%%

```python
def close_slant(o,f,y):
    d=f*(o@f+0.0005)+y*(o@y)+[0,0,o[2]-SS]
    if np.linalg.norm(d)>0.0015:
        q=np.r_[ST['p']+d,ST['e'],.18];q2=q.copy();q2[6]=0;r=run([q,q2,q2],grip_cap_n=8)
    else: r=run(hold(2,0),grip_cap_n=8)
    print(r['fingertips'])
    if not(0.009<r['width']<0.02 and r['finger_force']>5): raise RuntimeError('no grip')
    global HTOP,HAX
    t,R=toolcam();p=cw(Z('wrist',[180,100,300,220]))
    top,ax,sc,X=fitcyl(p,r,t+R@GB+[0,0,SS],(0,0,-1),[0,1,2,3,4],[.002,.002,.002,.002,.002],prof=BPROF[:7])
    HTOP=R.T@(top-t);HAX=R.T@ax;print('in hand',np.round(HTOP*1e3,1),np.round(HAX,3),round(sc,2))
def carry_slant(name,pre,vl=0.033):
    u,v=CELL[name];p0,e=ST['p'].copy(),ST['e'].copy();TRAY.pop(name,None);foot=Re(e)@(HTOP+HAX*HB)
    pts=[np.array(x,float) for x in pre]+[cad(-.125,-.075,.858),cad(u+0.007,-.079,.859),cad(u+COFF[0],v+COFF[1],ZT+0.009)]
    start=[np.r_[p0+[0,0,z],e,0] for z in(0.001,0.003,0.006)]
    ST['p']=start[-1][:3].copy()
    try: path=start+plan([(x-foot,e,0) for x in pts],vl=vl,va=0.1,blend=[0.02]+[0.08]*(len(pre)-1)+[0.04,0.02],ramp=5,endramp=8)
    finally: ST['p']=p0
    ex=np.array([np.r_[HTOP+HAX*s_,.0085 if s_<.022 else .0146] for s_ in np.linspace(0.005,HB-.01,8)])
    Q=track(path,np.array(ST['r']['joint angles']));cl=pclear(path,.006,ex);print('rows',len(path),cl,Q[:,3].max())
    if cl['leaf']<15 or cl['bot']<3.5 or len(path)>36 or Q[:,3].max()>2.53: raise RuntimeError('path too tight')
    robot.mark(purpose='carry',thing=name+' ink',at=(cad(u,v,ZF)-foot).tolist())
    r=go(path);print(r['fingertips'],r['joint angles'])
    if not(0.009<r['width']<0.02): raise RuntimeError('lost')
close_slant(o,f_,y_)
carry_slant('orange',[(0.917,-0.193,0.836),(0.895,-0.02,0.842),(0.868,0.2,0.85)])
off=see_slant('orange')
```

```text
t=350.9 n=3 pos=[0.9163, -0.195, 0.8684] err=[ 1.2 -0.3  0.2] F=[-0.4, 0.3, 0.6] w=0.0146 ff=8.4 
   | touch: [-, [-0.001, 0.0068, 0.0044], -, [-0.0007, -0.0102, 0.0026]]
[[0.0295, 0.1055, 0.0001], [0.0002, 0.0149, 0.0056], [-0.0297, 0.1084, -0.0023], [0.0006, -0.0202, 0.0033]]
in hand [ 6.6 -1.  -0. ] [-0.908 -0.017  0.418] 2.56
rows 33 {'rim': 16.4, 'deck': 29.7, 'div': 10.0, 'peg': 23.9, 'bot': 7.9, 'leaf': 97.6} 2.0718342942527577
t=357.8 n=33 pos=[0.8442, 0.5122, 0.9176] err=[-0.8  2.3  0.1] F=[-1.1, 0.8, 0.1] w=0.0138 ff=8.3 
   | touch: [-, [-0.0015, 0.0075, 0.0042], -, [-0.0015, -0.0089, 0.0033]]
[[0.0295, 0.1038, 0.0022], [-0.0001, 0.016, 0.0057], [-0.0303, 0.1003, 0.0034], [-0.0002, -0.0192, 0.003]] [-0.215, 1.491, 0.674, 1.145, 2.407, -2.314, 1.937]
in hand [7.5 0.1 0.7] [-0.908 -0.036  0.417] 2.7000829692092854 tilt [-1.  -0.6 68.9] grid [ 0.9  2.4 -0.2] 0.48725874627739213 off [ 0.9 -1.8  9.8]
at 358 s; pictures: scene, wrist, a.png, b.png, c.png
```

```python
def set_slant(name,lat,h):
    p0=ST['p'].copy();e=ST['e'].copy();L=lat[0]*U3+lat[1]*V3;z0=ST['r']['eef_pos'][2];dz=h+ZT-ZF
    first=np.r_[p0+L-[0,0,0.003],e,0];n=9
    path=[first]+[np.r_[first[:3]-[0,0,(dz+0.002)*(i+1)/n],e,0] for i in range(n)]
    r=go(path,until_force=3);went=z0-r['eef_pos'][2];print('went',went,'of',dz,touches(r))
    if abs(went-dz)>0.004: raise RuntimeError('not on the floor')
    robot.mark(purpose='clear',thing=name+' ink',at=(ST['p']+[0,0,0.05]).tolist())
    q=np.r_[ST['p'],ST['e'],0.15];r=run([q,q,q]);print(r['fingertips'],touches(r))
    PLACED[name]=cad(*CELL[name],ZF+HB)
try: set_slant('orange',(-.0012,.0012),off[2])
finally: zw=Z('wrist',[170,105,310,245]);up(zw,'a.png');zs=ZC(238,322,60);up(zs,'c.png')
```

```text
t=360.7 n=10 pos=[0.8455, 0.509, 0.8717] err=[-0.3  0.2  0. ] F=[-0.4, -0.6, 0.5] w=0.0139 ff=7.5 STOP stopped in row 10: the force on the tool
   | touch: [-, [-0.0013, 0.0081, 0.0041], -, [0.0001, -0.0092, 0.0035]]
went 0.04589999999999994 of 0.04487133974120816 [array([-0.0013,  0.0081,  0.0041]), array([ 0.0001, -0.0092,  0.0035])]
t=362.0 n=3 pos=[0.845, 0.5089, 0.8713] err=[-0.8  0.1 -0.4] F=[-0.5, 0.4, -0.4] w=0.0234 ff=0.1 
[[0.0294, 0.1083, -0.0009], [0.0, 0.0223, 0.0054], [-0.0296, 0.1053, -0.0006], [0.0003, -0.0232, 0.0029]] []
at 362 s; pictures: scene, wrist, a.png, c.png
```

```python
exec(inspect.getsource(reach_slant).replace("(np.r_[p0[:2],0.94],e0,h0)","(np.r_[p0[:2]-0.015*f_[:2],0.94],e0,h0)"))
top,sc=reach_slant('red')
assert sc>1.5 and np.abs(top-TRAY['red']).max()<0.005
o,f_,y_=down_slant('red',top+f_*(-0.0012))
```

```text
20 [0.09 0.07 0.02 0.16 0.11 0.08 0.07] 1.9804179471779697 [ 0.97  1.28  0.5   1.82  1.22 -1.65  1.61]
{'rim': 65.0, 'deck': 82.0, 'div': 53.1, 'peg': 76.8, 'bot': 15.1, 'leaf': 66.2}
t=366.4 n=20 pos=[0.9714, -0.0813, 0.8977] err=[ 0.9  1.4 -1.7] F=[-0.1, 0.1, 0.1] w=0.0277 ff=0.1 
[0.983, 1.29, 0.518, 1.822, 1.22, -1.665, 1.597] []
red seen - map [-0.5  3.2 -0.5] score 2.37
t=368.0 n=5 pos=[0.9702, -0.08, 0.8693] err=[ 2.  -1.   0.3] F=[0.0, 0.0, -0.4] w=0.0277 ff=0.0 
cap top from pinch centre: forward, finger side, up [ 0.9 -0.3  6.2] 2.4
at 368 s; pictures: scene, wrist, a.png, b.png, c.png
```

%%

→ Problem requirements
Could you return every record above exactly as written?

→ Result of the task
```python
def close_slant(o,f,y):
    d=f*(o@f+0.0005)+y*(o@y)+[0,0,o[2]-SS]
    if np.linalg.norm(d)>0.0015:
        q=np.r_[ST['p']+d,ST['e'],.18];q2=q.copy();q2[6]=0;r=run([q,q2,q2],grip_cap_n=8)
    else: r=run(hold(2,0),grip_cap_n=8)
    print(r['fingertips'])
    if not(0.009<r['width']<0.02 and r['finger_force']>5): raise RuntimeError('no grip')
    global HTOP,HAX
    t,R=toolcam();p=cw(Z('wrist',[180,100,300,220]))
    top,ax,sc,X=fitcyl(p,r,t+R@GB+[0,0,SS],(0,0,-1),[0,1,2,3,4],[.002,.002,.002,.002,.002],prof=BPROF[:7])
    HTOP=R.T@(top-t);HAX=R.T@ax;print('in hand',np.round(HTOP*1e3,1),np.round(HAX,3),round(sc,2))
def carry_slant(name,pre,vl=0.033):
    u,v=CELL[name];p0,e=ST['p'].copy(),ST['e'].copy();TRAY.pop(name,None);foot=Re(e)@(HTOP+HAX*HB)
    pts=[np.array(x,float) for x in pre]+[cad(-.125,-.075,.858),cad(u+0.007,-.079,.859),cad(u+COFF[0],v+COFF[1],ZT+0.009)]
    start=[np.r_[p0+[0,0,z],e,0] for z in(0.001,0.003,0.006)]
    ST['p']=start[-1][:3].copy()
    try: path=start+plan([(x-foot,e,0) for x in pts],vl=vl,va=0.1,blend=[0.02]+[0.08]*(len(pre)-1)+[0.04,0.02],ramp=5,endramp=8)
    finally: ST['p']=p0
    ex=np.array([np.r_[HTOP+HAX*s_,.0085 if s_<.022 else .0146] for s_ in np.linspace(0.005,HB-.01,8)])
    Q=track(path,np.array(ST['r']['joint angles']));cl=pclear(path,.006,ex);print('rows',len(path),cl,Q[:,3].max())
    if cl['leaf']<15 or cl['bot']<3.5 or len(path)>36 or Q[:,3].max()>2.53: raise RuntimeError('path too tight')
    robot.mark(purpose='carry',thing=name+' ink',at=(cad(u,v,ZF)-foot).tolist())
    r=go(path);print(r['fingertips'],r['joint angles'])
    if not(0.009<r['width']<0.02): raise RuntimeError('lost')
close_slant(o,f_,y_)
carry_slant('orange',[(0.917,-0.193,0.836),(0.895,-0.02,0.842),(0.868,0.2,0.85)])
off=see_slant('orange')
```

```text
t=350.9 n=3 pos=[0.9163, -0.195, 0.8684] err=[ 1.2 -0.3  0.2] F=[-0.4, 0.3, 0.6] w=0.0146 ff=8.4 
   | touch: [-, [-0.001, 0.0068, 0.0044], -, [-0.0007, -0.0102, 0.0026]]
[[0.0295, 0.1055, 0.0001], [0.0002, 0.0149, 0.0056], [-0.0297, 0.1084, -0.0023], [0.0006, -0.0202, 0.0033]]
in hand [ 6.6 -1.  -0. ] [-0.908 -0.017  0.418] 2.56
rows 33 {'rim': 16.4, 'deck': 29.7, 'div': 10.0, 'peg': 23.9, 'bot': 7.9, 'leaf': 97.6} 2.0718342942527577
t=357.8 n=33 pos=[0.8442, 0.5122, 0.9176] err=[-0.8  2.3  0.1] F=[-1.1, 0.8, 0.1] w=0.0138 ff=8.3 
   | touch: [-, [-0.0015, 0.0075, 0.0042], -, [-0.0015, -0.0089, 0.0033]]
[[0.0295, 0.1038, 0.0022], [-0.0001, 0.016, 0.0057], [-0.0303, 0.1003, 0.0034], [-0.0002, -0.0192, 0.003]] [-0.215, 1.491, 0.674, 1.145, 2.407, -2.314, 1.937]
in hand [7.5 0.1 0.7] [-0.908 -0.036  0.417] 2.7000829692092854 tilt [-1.  -0.6 68.9] grid [ 0.9  2.4 -0.2] 0.48725874627739213 off [ 0.9 -1.8  9.8]
at 358 s; pictures: scene, wrist, a.png, b.png, c.png
```

```python
def set_slant(name,lat,h):
    p0=ST['p'].copy();e=ST['e'].copy();L=lat[0]*U3+lat[1]*V3;z0=ST['r']['eef_pos'][2];dz=h+ZT-ZF
    first=np.r_[p0+L-[0,0,0.003],e,0];n=9
    path=[first]+[np.r_[first[:3]-[0,0,(dz+0.002)*(i+1)/n],e,0] for i in range(n)]
    r=go(path,until_force=3);went=z0-r['eef_pos'][2];print('went',went,'of',dz,touches(r))
    if abs(went-dz)>0.004: raise RuntimeError('not on the floor')
    robot.mark(purpose='clear',thing=name+' ink',at=(ST['p']+[0,0,0.05]).tolist())
    q=np.r_[ST['p'],ST['e'],0.15];r=run([q,q,q]);print(r['fingertips'],touches(r))
    PLACED[name]=cad(*CELL[name],ZF+HB)
try: set_slant('orange',(-.0012,.0012),off[2])
finally: zw=Z('wrist',[170,105,310,245]);up(zw,'a.png');zs=ZC(238,322,60);up(zs,'c.png')
```

```text
t=360.7 n=10 pos=[0.8455, 0.509, 0.8717] err=[-0.3  0.2  0. ] F=[-0.4, -0.6, 0.5] w=0.0139 ff=7.5 STOP stopped in row 10: the force on the tool
   | touch: [-, [-0.0013, 0.0081, 0.0041], -, [0.0001, -0.0092, 0.0035]]
went 0.04589999999999994 of 0.04487133974120816 [array([-0.0013,  0.0081,  0.0041]), array([ 0.0001, -0.0092,  0.0035])]
t=362.0 n=3 pos=[0.845, 0.5089, 0.8713] err=[-0.8  0.1 -0.4] F=[-0.5, 0.4, -0.4] w=0.0234 ff=0.1 
[[0.0294, 0.1083, -0.0009], [0.0, 0.0223, 0.0054], [-0.0296, 0.1053, -0.0006], [0.0003, -0.0232, 0.0029]] []
at 362 s; pictures: scene, wrist, a.png, c.png
```

```python
exec(inspect.getsource(reach_slant).replace("(np.r_[p0[:2],0.94],e0,h0)","(np.r_[p0[:2]-0.015*f_[:2],0.94],e0,h0)"))
top,sc=reach_slant('red')
assert sc>1.5 and np.abs(top-TRAY['red']).max()<0.005
o,f_,y_=down_slant('red',top+f_*(-0.0012))
```

```text
20 [0.09 0.07 0.02 0.16 0.11 0.08 0.07] 1.9804179471779697 [ 0.97  1.28  0.5   1.82  1.22 -1.65  1.61]
{'rim': 65.0, 'deck': 82.0, 'div': 53.1, 'peg': 76.8, 'bot': 15.1, 'leaf': 66.2}
t=366.4 n=20 pos=[0.9714, -0.0813, 0.8977] err=[ 0.9  1.4 -1.7] F=[-0.1, 0.1, 0.1] w=0.0277 ff=0.1 
[0.983, 1.29, 0.518, 1.822, 1.22, -1.665, 1.597] []
red seen - map [-0.5  3.2 -0.5] score 2.37
t=368.0 n=5 pos=[0.9702, -0.08, 0.8693] err=[ 2.  -1.   0.3] F=[0.0, 0.0, -0.4] w=0.0277 ff=0.0 
cap top from pinch centre: forward, finger side, up [ 0.9 -0.3  6.2] 2.4
at 368 s; pictures: scene, wrist, a.png, b.png, c.png
```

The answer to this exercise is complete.